Analytical testing laboratories, like any type of complex system, exhibit an inherent variability that must be assessed and controlled in order to assure quality results. Historically, several methods have been used to deal with this variation, and improve the confidence in test results.
Years ago, Good Laboratory Practices (GLPs) were introduced to ensure the generation of high quality and reliable test data related to the safety of industrial chemical substances and preparations. Then came Total Quality Management and the global acceptance of ISO 9000 quality systems to control quality in a lab the same way it was designed to do so in a manufacturing environment. But neither of these options proved to be a perfect solution.
Enter, the laboratory quality management (LQM) program. An LQM is a complete system designed to manage the technical and non-technical factors that affect laboratory variability. An established LQM program can reduce analytical variation; it can make your laboratory operations more efficient and reduce processing and product costs; and, perhaps most importantly, it can increase your confidence in analytical results.
Wondering how you might build an LQM for your lab? Don’t worry, here’s everything you need to know.
6 Crucial Components of an LQM Program
Most Laboratory Quality Management systems are based on ISO/IEC Standard 17025, which outlines the requirements for a complete LQM program. In addition, the Association of Official Analytical Chemists International (AOACI) published guidelines based on the ISO/IEC 17025 standard and the American Council of Independent Laboratories (ACIL) established a proposal for qualifications of laboratory certification.2 Regardless of which source you prefer, all of these organizations agree that a good LQM program should contain the following components (all of which are detailed below):
- Quality manual
- Staff and training
- Reference materials (in-house or recognized)
- Record keeping
- Cost/benefit analysis
In addition, there are management and technical aspects to an LQM that are required by the ISO/IEC 17025 to govern the flow of information, the lab setup, and employee training.

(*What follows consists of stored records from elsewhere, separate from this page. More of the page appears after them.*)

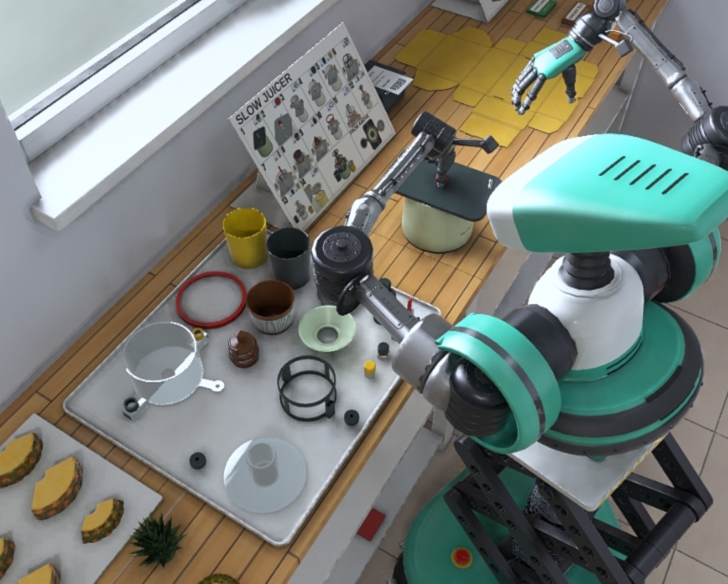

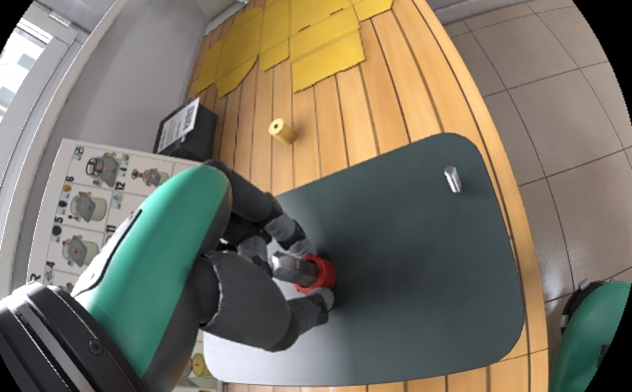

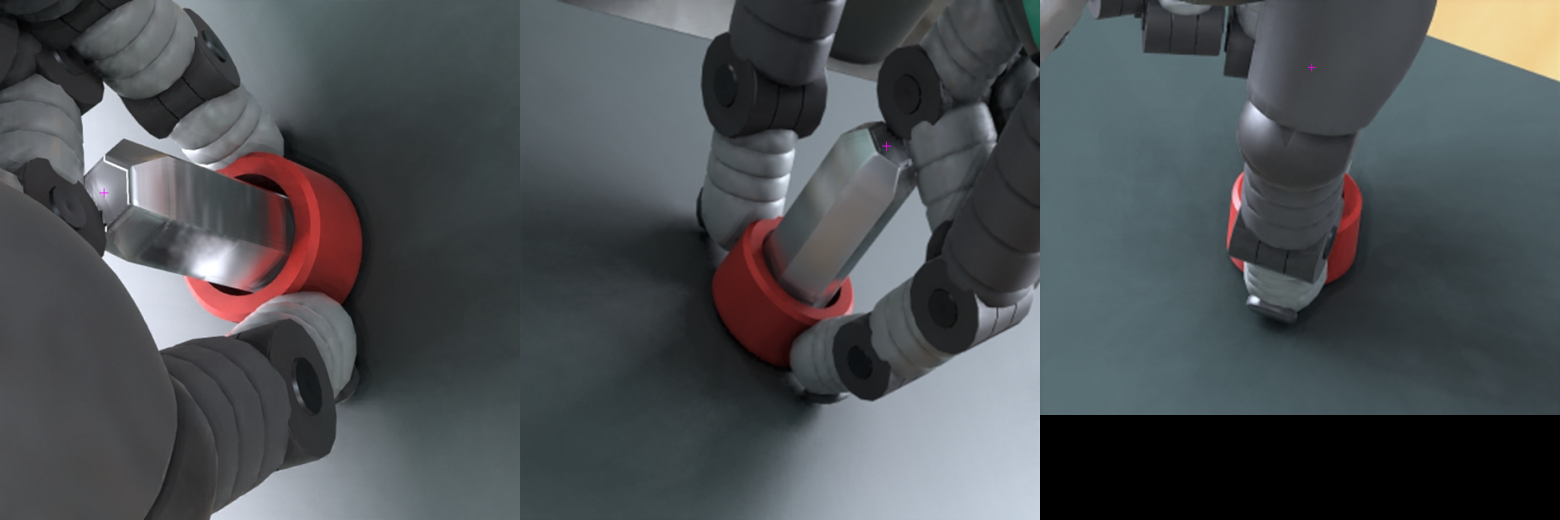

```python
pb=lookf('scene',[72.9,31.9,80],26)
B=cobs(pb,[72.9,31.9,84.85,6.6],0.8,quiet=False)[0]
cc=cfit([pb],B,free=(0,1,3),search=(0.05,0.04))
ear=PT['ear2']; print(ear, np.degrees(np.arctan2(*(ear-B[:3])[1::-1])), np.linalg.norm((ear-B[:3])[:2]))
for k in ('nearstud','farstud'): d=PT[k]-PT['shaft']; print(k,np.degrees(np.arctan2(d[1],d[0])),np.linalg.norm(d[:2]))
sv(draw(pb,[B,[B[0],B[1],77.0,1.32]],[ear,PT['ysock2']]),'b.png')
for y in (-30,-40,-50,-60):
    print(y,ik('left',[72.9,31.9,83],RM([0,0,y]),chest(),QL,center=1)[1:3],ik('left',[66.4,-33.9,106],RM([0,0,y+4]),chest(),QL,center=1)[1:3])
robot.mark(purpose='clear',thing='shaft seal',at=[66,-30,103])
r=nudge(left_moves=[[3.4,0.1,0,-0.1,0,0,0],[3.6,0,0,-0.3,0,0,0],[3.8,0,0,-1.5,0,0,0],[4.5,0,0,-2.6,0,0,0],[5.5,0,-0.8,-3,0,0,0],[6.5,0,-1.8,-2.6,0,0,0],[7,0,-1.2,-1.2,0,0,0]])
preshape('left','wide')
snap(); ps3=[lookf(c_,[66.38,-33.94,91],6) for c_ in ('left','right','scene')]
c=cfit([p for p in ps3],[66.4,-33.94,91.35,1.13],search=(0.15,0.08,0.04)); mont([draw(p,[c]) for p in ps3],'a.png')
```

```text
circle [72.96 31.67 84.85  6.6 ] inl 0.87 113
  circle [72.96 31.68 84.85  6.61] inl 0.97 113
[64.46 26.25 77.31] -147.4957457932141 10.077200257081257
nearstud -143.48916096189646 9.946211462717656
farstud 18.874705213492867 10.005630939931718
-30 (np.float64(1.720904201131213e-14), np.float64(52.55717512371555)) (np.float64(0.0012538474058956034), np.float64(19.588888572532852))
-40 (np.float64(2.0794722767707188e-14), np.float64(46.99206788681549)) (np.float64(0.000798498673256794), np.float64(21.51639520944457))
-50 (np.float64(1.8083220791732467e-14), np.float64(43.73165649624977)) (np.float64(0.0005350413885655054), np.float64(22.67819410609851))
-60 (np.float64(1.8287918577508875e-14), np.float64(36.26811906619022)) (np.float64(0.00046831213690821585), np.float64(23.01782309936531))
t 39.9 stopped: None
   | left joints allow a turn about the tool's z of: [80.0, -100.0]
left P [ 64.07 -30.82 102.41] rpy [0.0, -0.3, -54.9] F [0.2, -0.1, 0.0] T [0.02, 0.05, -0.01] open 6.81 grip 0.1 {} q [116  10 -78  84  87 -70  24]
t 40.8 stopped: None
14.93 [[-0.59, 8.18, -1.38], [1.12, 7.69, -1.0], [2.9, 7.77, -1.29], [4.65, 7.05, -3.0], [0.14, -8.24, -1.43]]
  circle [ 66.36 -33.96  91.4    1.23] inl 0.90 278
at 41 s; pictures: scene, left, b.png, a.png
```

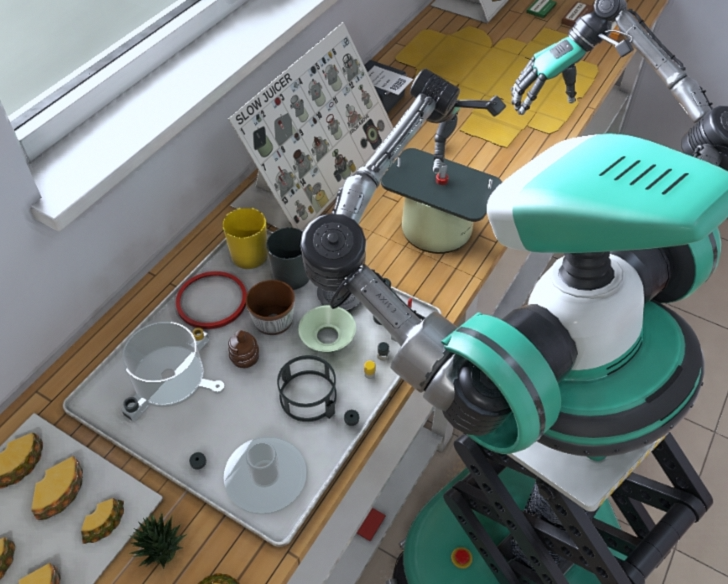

There are many aspects to the quality system designed to control the management of information. The ISO/IEC 17025 Standard requires the lab to have written policies regarding document organization, management review, document controls, contracts, purchasing, complaint handling, control of non-conforming test results, corrective action protocols, audits, and continual improvement.
In addition to the requirements placed on the management of information, there are technical requirements that address the technical aspects of the laboratory. The standard requires the lab to have written policies covering the selection and training of lab personnel, environmental conditions of the lab, test methods and validation, equipment and instrumentation, measurement traceability, method verification, sampling, as well as sample handling protocols.
1. Quality Manual
The management and technical policies mentioned above would all be contained in the Laboratory Quality Manual. This manual is a comprehensive collection of the laboratory’s quality system and accreditation bodies require each lab to have one of these on hand. In addition to simply having a manual available, version control can become an issue so control over the “final” version of the manual must be exercised so that obsolete versions are destroyed when they are replaced by newer ones.
2. Staff & Training
The basic philosophy of LQM regarding staff and training is that all personnel performing analytical procedures must be competent and trained by qualified trainers. The training level and methods used for each lab worker must be documented. It’s also recommended the training be conducted by a single source for consistency and continuity.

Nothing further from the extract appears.